Hi i have questions about an exercise that we have done in class:
We consider the following ODE for a given $y_0 ∈ \mathbb{R}$ and $α ∈ \mathbb{R}$ $$ \left.\begin{gathered} y(0) = y_0 \\ y'(x) = αy(x) \end{gathered}\right]\tag1 $$ This problem fulfills the requirements for the theorem of Picard-Lindelöf. According to the associated proof the solution to the problem, $$ y(x_0) = y_0, \\ y'(x) = f(x, y(x)), $$ where $f$ is Lipschitz continuous with respect to the second variable, can be iteratively calculated by the so called Picard-Iteration $$ϕ_{k+1}(x) = y_0+\int_{x_0}^{x} f(s, ϕ_k(s)) ds$$
for $k ∈ \mathbb{N}_0$ with $ϕ_0(x) ≡ y_0$. The Picard-Iteration then converges uniform to the solution of the presented problem.

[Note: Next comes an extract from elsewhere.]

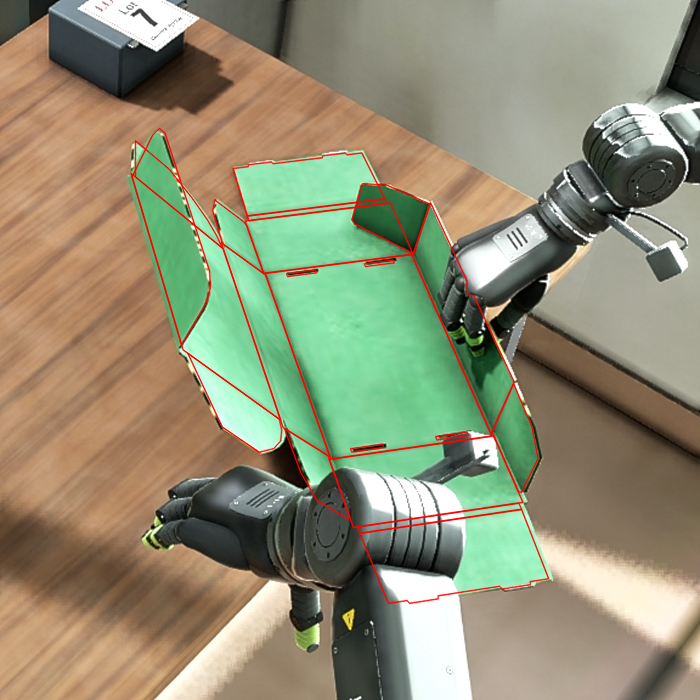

Solve (1) by application of the Picard-Iteration.
So what we have done is the following: We know that $ϕ_0(x)≡y_0$
Then we have $$ϕ_1(x)=y_0+\int_{0}^{x}\alpha y_0ds\tag2=y_0(1+\alpha x)$$ so we have for $$ϕ_{n+1}(x)=y_0+\int_{0}^{x}\alpha y_0 \sum_{l=0}^{n}\frac{(\alpha s)^l}{l!}ds \tag3 \\ ... \\ y(x)=\lim_{n\rightarrow \infty}ϕ_n(x)=y_o\sum_{l=0}^{\infty}\frac{(\alpha x)^l}{l!}=y_0e^{\alpha x}$$
My first question is: by (2) how can we know that the Picard iteration $$ϕ_{k+1}(t)=y_0+\int_{t_0}^{t}f(s,ϕ_k(s))ds$$ for $k+1=1$ is actually $$ϕ_1(x)=y_0+\int_{0}^{x}\alpha y_0ds$$ or more concretely, how do we know $f(s,ϕ_1(s))=\alpha y_0$?
My second question is by (3). How do we arrive at this equation? It's not clear to me where the $\alpha y_0 \sum_{l=0}^{n}\frac{(\alpha s)^l}{l!}$ comes from. Can someone help me?

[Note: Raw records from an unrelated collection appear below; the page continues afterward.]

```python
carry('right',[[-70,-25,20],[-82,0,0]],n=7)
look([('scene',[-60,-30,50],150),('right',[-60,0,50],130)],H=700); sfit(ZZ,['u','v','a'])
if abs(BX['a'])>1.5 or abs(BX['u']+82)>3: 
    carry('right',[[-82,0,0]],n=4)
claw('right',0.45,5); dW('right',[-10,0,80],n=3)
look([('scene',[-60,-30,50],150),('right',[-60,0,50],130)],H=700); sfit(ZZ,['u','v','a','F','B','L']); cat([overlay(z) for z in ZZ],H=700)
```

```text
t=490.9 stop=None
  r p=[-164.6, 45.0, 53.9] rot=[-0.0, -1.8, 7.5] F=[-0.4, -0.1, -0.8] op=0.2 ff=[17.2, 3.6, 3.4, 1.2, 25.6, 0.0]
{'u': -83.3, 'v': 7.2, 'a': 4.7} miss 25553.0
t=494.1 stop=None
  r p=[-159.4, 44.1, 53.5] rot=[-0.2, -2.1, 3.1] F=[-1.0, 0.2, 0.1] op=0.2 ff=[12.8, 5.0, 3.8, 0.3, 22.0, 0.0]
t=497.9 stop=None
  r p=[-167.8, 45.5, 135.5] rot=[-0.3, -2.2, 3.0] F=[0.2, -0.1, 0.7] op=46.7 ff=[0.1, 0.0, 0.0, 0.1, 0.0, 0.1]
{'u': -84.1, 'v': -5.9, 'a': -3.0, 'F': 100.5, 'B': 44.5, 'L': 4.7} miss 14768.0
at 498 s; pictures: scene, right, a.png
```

EDIT: my first question is solved
As you iteratively calculate the integral of a polynomial and always add a constant term, you get a power series in the limit. As you, when integrating, always again apply $f$, which is multiplying by $\alpha$, you also get the same power of $\alpha$ as of your variable. Then because you integrate a power of your variable, you have to divide by the power + 1, because you do this for every power, so every natural number, you get the factorial. This power series equals the exponential function, may that be by definition or proof.
This should make it clear, when you write down the equations yourself.